Lebih jauh, pengalihan ini juga bertujuan untuk memudahkan penanganan barang bukti dalam berbagai perkara hukum, mengoptimalkan pemulihan aset negara yang merupakan hasil dari kejahatan, serta mendukung proses penyelesaian Rancangan Undang-Undang tentang Perampasan Aset yang sedang berjalan. Hal ini menunjukkan komitmen pemerintah dalam memperkuat sistem hukum nasional, khususnya dalam hal pengelolaan aset yang terkait dengan proses hukum pidana.

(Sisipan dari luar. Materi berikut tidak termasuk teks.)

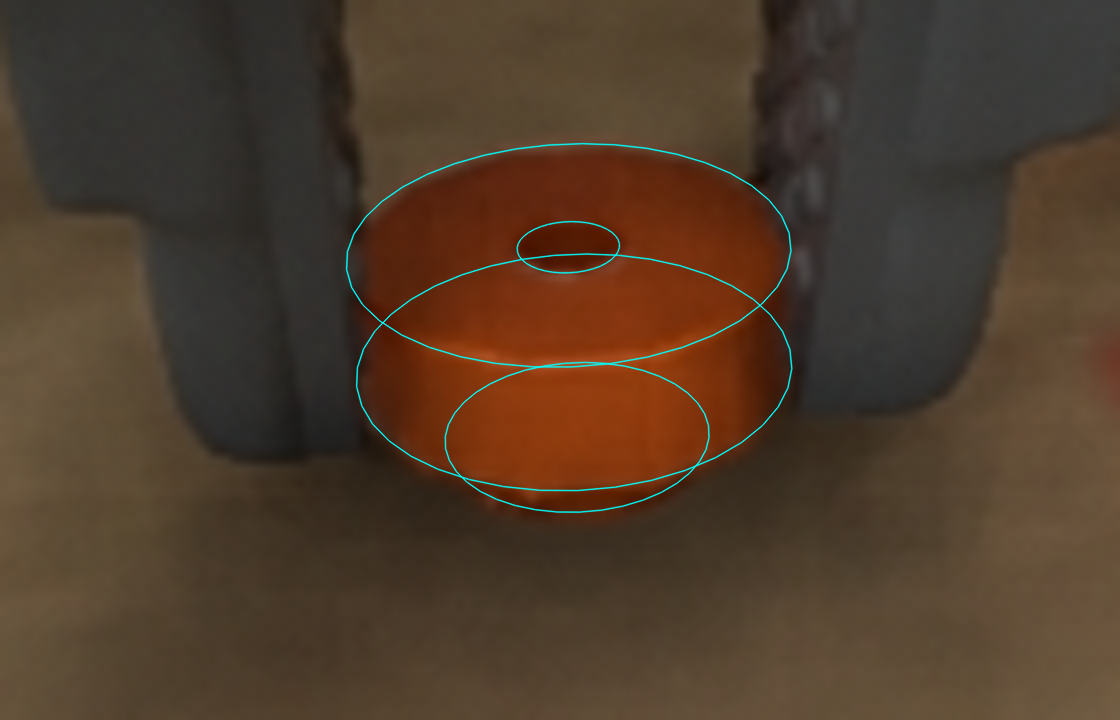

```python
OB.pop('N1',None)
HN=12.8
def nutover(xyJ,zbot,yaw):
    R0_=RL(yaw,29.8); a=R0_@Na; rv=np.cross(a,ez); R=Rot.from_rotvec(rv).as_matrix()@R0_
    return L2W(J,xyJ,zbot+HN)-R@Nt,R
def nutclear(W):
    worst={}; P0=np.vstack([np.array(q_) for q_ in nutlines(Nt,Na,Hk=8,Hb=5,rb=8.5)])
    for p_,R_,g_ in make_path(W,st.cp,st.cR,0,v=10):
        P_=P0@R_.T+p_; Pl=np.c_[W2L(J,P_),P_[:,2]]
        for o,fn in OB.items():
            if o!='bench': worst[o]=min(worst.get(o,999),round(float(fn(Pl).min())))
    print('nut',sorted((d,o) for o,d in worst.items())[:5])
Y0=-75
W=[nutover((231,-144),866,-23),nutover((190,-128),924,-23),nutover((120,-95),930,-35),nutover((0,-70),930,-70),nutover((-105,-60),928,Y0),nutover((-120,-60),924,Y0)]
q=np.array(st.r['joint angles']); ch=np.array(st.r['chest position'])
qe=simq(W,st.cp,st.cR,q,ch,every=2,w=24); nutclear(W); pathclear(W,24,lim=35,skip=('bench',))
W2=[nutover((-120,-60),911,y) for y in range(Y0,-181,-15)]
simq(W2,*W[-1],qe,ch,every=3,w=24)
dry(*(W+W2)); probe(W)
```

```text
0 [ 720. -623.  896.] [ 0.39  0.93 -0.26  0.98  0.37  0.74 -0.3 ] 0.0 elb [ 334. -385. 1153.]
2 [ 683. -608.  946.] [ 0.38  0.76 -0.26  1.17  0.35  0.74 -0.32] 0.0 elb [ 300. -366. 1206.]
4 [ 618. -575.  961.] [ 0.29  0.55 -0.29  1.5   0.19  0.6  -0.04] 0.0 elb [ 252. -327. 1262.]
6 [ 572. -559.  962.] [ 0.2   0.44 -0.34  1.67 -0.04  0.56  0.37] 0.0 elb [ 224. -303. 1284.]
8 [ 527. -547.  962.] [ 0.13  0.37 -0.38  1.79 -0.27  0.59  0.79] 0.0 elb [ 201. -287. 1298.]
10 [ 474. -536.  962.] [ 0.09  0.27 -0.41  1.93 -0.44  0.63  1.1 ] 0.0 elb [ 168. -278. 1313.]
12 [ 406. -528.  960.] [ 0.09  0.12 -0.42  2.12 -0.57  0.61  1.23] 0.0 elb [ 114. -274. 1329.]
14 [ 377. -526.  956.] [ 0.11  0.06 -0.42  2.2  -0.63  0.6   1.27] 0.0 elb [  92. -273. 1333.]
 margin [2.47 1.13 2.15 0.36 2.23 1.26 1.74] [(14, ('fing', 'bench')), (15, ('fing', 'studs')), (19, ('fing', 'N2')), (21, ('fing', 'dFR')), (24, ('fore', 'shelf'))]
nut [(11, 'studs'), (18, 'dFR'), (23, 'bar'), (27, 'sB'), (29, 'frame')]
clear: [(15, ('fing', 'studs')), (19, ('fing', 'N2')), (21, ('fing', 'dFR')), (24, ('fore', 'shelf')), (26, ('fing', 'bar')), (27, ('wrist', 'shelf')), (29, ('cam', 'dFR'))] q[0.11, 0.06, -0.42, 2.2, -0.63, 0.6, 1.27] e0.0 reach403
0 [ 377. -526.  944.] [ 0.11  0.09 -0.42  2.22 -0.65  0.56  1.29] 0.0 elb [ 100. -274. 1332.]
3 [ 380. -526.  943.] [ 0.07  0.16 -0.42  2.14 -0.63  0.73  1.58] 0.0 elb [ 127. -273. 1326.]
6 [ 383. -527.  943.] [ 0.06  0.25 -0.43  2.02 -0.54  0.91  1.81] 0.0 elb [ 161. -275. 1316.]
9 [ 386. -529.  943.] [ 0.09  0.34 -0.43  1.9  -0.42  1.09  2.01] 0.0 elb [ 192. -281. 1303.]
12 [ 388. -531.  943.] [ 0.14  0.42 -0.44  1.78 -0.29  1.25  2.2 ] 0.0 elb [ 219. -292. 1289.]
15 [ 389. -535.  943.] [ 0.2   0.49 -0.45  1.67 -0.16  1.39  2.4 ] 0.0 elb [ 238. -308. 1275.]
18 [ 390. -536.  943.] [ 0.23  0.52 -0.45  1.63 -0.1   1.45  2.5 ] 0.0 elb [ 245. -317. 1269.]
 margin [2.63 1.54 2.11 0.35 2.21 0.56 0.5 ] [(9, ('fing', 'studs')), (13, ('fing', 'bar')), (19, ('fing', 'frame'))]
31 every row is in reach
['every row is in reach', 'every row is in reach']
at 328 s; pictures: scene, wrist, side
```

3. Pengelolaan Rupbasan oleh Badan Pemulihan Aset (BPA) Kejaksaan
Setelah pengalihan tersebut, Badan Pemulihan Aset (BPA) Kejaksaan Agung akan mengambil alih tanggung jawab penuh atas pengelolaan Rupbasan. BPA akan mengelola aset negara yang merupakan barang bukti hasil sitaan, termasuk kendaraan mewah dan barang lainnya yang memiliki nilai ekonomi tinggi. Kepala BPA Kejagung, Amir Yanto, menyatakan bahwa dalam pengelolaan barang sitaan, pihaknya akan bekerja sama dengan berbagai lembaga penegak hukum lainnya, seperti kepolisian dan KPK, untuk menjaga integritas proses pembuktian hukum.

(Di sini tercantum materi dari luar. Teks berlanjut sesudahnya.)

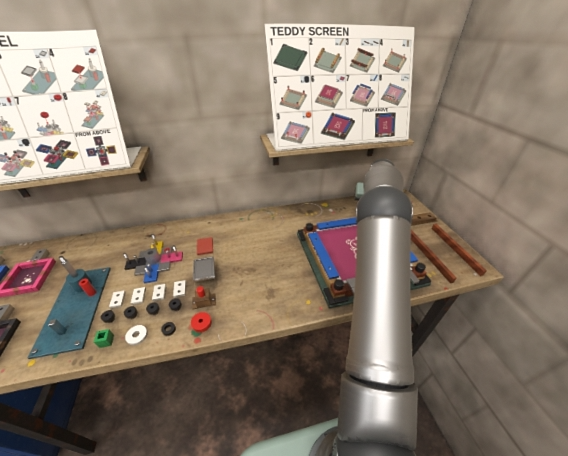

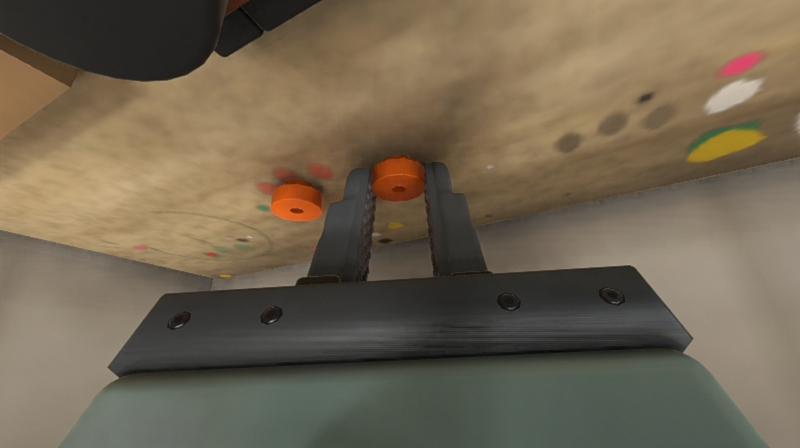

Sebagai bagian dari modernisasi pengelolaan barang sitaan, Kejaksaan Agung juga merencanakan
penerapan sistem manajemen berbasis elektronik (SPBE). Hal ini akan mempermudah pengawasan dan pelaporan, serta memastikan transparansi dalam pengelolaan aset negara. Ke depannya, pengelolaan barang sitaan ini akan terintegrasi dengan sistem manajemen kinerja modern dan proses bisnis yang lebih terorganisir, dengan tujuan memberikan layanan publik yang lebih akuntabel.
4. Target Penyelesaian dan Tantangan Pengelolaan Barang Bukti
Proses pengalihan pengelolaan 64 Rupbasan ini ditargetkan selesai pada akhir tahun 2025, dengan seluruh pengelolaan SDM, perlengkapan, dan aset yang terkait dengan Rupbasan dipindahkan secara efektif. Meskipun demikian, tantangan terbesar dalam pengelolaan barang bukti adalah menjaga nilai ekonomis barang sitaan, seperti mobil mewah dan barang berharga lainnya, agar tidak terdepresiasi.

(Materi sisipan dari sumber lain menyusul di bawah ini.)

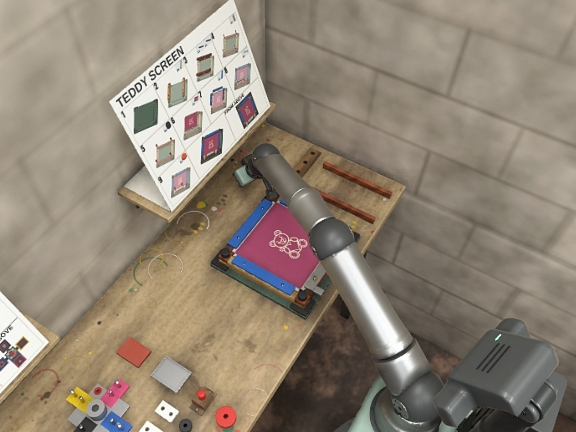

Sebagai contoh, Amir Yanto mengungkapkan bahwa untuk merawat sebuah mobil mewah yang merupakan
barang sitaan, biaya yang dikeluarkan bisa mencapai sekitar Rp 5 juta per bulan. Oleh karena itu, pihak Kejaksaan Agung akan mengoptimalkan sumber daya dan anggaran yang ada untuk merawat barang-barang bukti dengan baik. Dengan demikian, pengelolaan barang bukti tidak hanya berfokus pada aspek administratif, tetapi juga pada pemeliharaan nilai ekonomi dari barang-barang tersebut.
Pengalihan pengelolaan rumah barang sitaan negara ke Kejaksaan Agung merupakan langkah strategis dalam memperkuat tata kelola aset negara yang lebih efisien dan transparan. Dengan adanya pengelolaan oleh Kejaksaan Agung melalui Badan Pemulihan Aset, diharapkan barang sitaan dapat dijaga dengan baik mulai dari proses penyitaan hingga eksekusi putusan pengadilan. Selain itu, penerapan sistem manajemen berbasis elektronik dan modernisasi dalam pengelolaan aset negara akan memastikan transparansi dan akuntabilitas yang lebih tinggi dalam proses hukum di Indonesia.